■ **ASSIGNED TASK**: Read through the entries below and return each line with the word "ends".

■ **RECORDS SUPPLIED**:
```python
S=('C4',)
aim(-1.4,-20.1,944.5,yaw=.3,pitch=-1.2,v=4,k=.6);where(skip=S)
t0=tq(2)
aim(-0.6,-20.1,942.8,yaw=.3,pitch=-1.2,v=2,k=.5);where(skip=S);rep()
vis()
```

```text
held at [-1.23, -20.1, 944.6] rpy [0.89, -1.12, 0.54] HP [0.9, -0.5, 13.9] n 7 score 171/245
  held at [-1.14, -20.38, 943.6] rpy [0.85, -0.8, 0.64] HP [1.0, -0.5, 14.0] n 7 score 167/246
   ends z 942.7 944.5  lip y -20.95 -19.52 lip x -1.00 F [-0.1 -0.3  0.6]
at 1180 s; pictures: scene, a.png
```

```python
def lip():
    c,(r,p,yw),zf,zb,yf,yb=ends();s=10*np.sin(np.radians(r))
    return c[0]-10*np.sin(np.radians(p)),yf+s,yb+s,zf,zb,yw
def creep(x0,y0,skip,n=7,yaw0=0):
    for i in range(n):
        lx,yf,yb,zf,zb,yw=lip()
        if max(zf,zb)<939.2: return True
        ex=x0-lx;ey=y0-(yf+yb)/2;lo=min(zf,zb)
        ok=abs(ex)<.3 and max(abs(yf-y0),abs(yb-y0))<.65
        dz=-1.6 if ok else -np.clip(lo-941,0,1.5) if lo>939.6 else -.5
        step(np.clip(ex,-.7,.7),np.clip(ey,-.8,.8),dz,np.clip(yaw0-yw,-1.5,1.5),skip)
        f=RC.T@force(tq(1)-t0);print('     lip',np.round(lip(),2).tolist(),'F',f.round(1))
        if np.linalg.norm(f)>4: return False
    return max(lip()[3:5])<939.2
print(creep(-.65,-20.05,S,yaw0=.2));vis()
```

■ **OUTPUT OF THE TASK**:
   ends z 942.7 944.5  lip y -20.95 -19.52 lip x -1.00 F [-0.1 -0.3  0.6]
    c,(r,p,yw),zf,zb,yf,yb=ends();s=10*np.sin(np.radians(r))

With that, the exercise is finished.